Avec son dernier recueil paru chez Eres (col­lec­tion Po&psy in exten­so), Jacques Ancet réu­nit trois ensem­bles de pros­es poé­tiques et poèmes : « Les travaux de l’in­fime », « Por­traits sans vis­ages » et « Pour ne pas finir ». Plus que jamais, il jette en avant « les petits cail­loux de la parole » pour ouvrir un chemin, cherche à cristallis­er les vibra­tions d’un monde plein d’évanescences sur les petits riens et l’infime …

Comme sou­vent, Jacques Ancet dans ses poèmes pose quelques objets usuels dans un espace don­né, pièce ou paysage, et y trame bien­tôt, avec ses mots, ce « léger vide au bord duquel vac­ille le vis­i­ble ». Nous voilà donc à nou­veau dans l’entre-deux du jour, « au bord de vivre — au bord de mourir » : entrés dans l’impossible ici, l’insaisissable présent. Con­fron­tés à « la sur­face plane des choses arrêtées dans leur nom », et pressen­tant pour­tant les vibra­tions de l’imperceptible.  Le sens est partout et nulle part, et ne demande qu’à se cristallis­er sur l’infime. D’où les « travaux » qui font œuvre et qui font monde.
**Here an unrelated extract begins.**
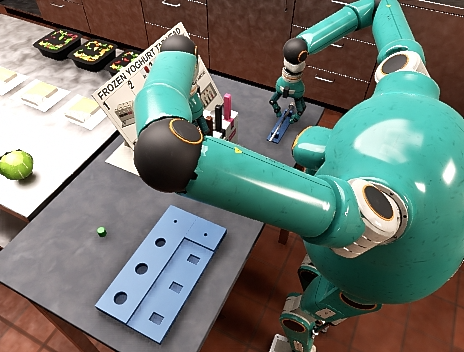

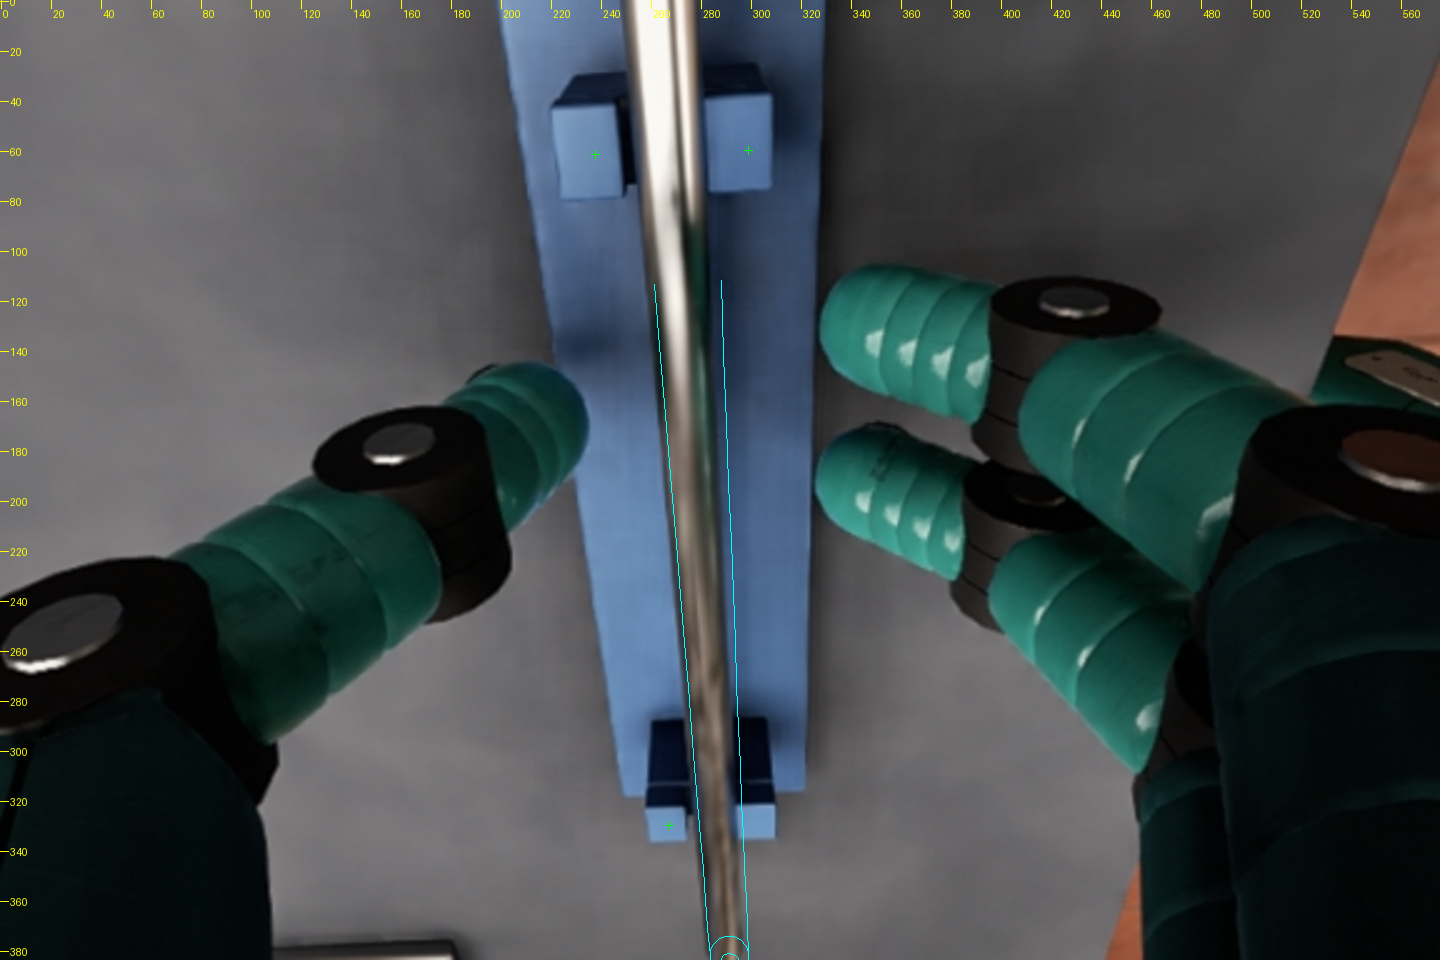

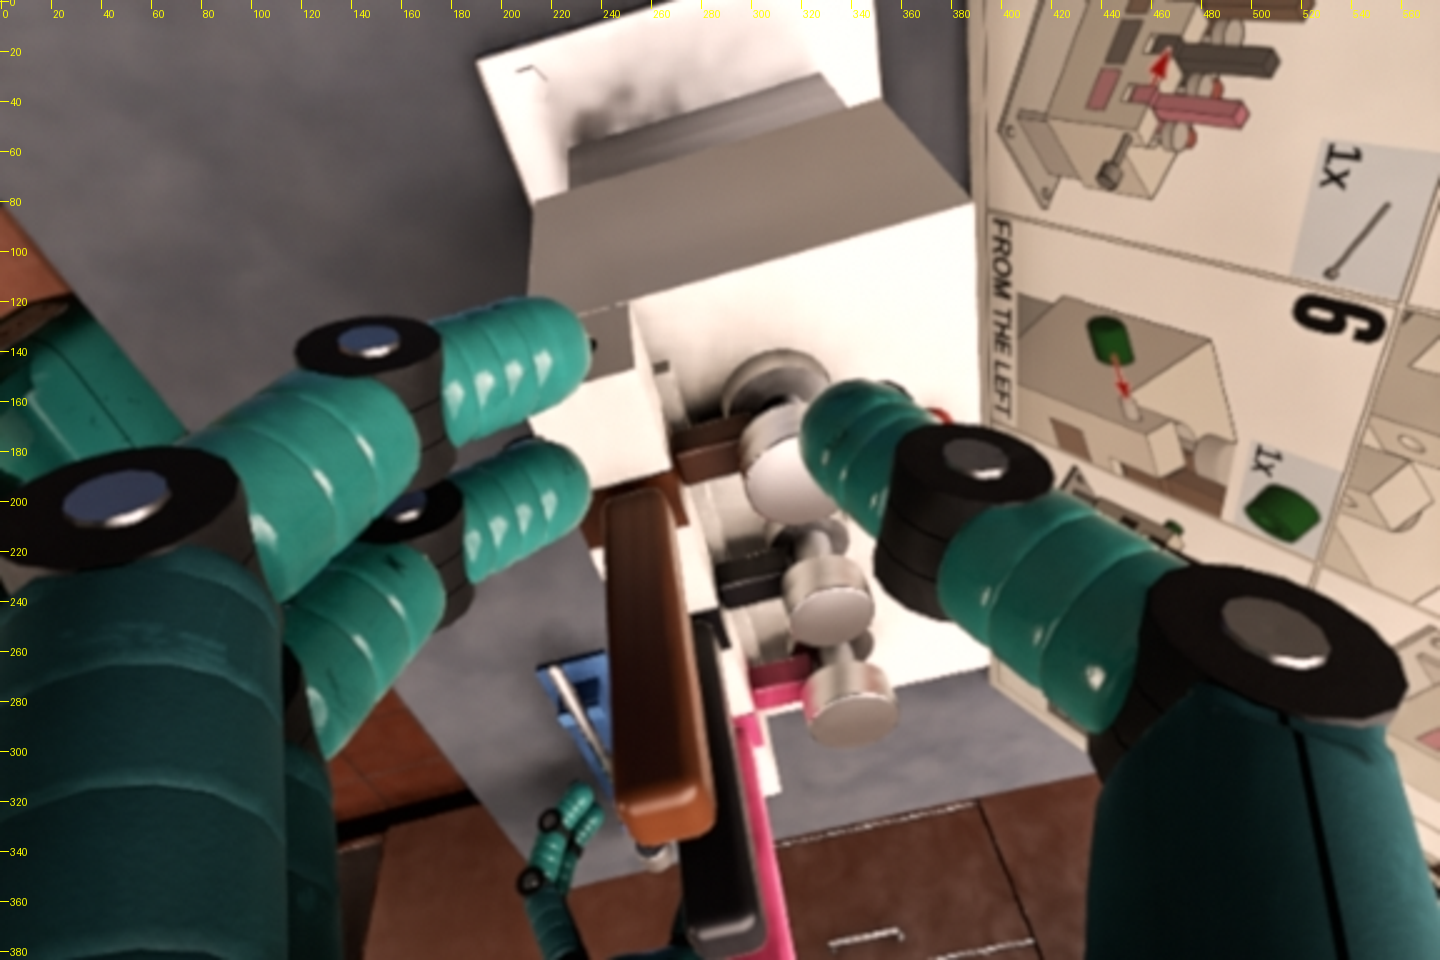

A par­tir du pul­lule­ment des « petits riens », d’un vide trop plein, d’une carafe d’’eau sur une table, de la neige si peu vraie, du « grig­note­ment de la pluie », d’une lampe, des craque­ments du bois…

« Por­traits sans visages »

Ce qui est vrai des choses l’est aus­si des vivants et les êtres sont aus­si peu sai­siss­ables que les objets par leurs traits ou leurs noms. D’où les « por­traits sans vis­ages » qui com­posent une par­tie de ce recueil avec la reprise, entre autres de « Por­trait d’une ombre ». Le mot ombre est là « pour don­ner une forme à ce qui n’en a pas », com­pagnon obscur de qui écrit, l’inconnu en soi, la « voix silen­cieuse ». Parce que la coïn­ci­dence avec soi n’est pas plus don­née que l’adéquation du monde et de la parole. « Il ne s’agit pas d’identité. Ou alors de cette iden­tité obscure qui est une autre manière de dire qu’on ne sait rien. Qu’on est entre : entre ici et ailleurs, entre hier et demain, entre tout et rien. Entre, tou­jours, entre. »

« On ne voit que ce qu’on sait », nous dit Jacques Ancet. Le reste est là, pour­tant, qui affleure. Mais il y faut le lan­gage pour débus­quer, faire naître les évi­dences, émerg­er l’univers alen­tour, tout « ce qu’on pour­rait voir à force d’insister ». Or insis­ter, c’est jeter devant soi « les petits cail­loux de la parole » pour ouvrir un chemin. Or insis­ter, c’est écrire….

Jacques Ancet le fait superbe­ment, empris­on­nant du sens et des éclats de temps, de quo­ti­di­en, du mys­tère de la présence et du ver­tige de l’immanence, en tis­sant une prose poé­tique dense et légère pour­tant, qui s’interroge, se répond, évoque, esquisse, creuse comme elle use de l’ellipse, et finale­ment nous emmène dans ce vide rayé de signes de main, comme autant de clins d’œil aux êtres de parole.

« Il roulait son silence devant lui, sa boule de lan­gage où se mêlent plisse­ments her­cyniens, décharges, cré­pus­cules, douleur et cet imper­cep­ti­ble où il posait l’oreille ». Il me sem­ble que Jacques Ancet a ce vis­age de qui per­siste et signe. Insiste pour être là, plus pleine­ment, puisqu’aussi bien, « l’écriture con­tin­ue l’amour ».